Nearly Minimax Optimal Submodular Maximization with Bandit Feedback
Artin Tajdini, Lalit Jain, Kevin Jamieson
TL;DR
We study maximizing an unknown monotone submodular function $f$ under a cardinality constraint with bandit feedback. The paper develops minimax lower bounds on robust greedy regret $R_{gr}$ and introduces Sub-UCB, an algorithm that interpolates between greedy exploration and full-set UCB. The main results show $R_{gr} = \tilde{\Omega}(\min_{0\le L\le k}(L^{1/3}n^{1/3}T^{2/3} + \sqrt{{n \choose k - L}T}))$ and $R_{gr} = \tilde{\mathcal{O}}(\min_{L\le k}(L n^{1/3}T^{2/3} + \sqrt{{n \choose k - L}T}))$ for Sub-UCB, establishing minimax optimality up to logarithmic factors. This work provides the first tight results for submodular bandits with bandit feedback and offers practical guidance on balancing partial greedy growth with exploration to achieve near-optimal performance.
Abstract
We consider maximizing an unknown monotonic, submodular set function $f: 2^{[n]} \rightarrow [0,1]$ with cardinality constraint under stochastic bandit feedback. At each time $t=1,\dots,T$ the learner chooses a set $S_t \subset [n]$ with $|S_t| \leq k$ and receives reward $f(S_t) + η_t$ where $η_t$ is mean-zero sub-Gaussian noise. The objective is to minimize the learner's regret with respect to an approximation of the maximum $f(S_*)$ with $|S_*| = k$, obtained through robust greedy maximization of $f$. To date, the best regret bound in the literature scales as $k n^{1/3} T^{2/3}$. And by trivially treating every set as a unique arm one deduces that $\sqrt{ {n \choose k} T }$ is also achievable using standard multi-armed bandit algorithms.
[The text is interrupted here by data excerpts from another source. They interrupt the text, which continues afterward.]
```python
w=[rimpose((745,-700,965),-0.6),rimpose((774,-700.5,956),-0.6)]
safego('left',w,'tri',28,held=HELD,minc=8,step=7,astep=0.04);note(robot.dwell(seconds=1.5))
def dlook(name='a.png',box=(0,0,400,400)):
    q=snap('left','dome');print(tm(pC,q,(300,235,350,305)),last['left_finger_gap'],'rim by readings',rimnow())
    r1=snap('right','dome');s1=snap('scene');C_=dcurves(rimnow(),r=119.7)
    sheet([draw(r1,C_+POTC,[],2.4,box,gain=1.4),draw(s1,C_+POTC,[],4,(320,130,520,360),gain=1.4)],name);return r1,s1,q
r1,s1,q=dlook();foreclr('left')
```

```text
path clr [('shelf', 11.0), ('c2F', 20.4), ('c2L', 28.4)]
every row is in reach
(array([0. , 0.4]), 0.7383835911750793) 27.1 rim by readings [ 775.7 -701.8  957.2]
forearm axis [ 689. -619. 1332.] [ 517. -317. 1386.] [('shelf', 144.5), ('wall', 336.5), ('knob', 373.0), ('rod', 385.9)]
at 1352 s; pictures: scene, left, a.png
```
In this work, we establish the first minimax lower bound for this setting that scales like $\tildeΩ(\min_{L \le k}(L^{1/3}n^{1/3}T^{2/3} + \sqrt{{n \choose k - L}T}))$. For a slightly restricted algorithm class, we prove a stronger regret lower bound of $\tildeΩ(\min_{L \le k}(Ln^{1/3}T^{2/3} + \sqrt{{n \choose k - L}T}))$. Moreover, we propose an algorithm Sub-UCB that achieves regret $\tilde{\mathcal{O}}(\min_{L \le k}(Ln^{1/3}T^{2/3} + \sqrt{{n \choose k - L}T}))$ capable of matching the lower bound on regret for the restricted class up to logarithmic factors.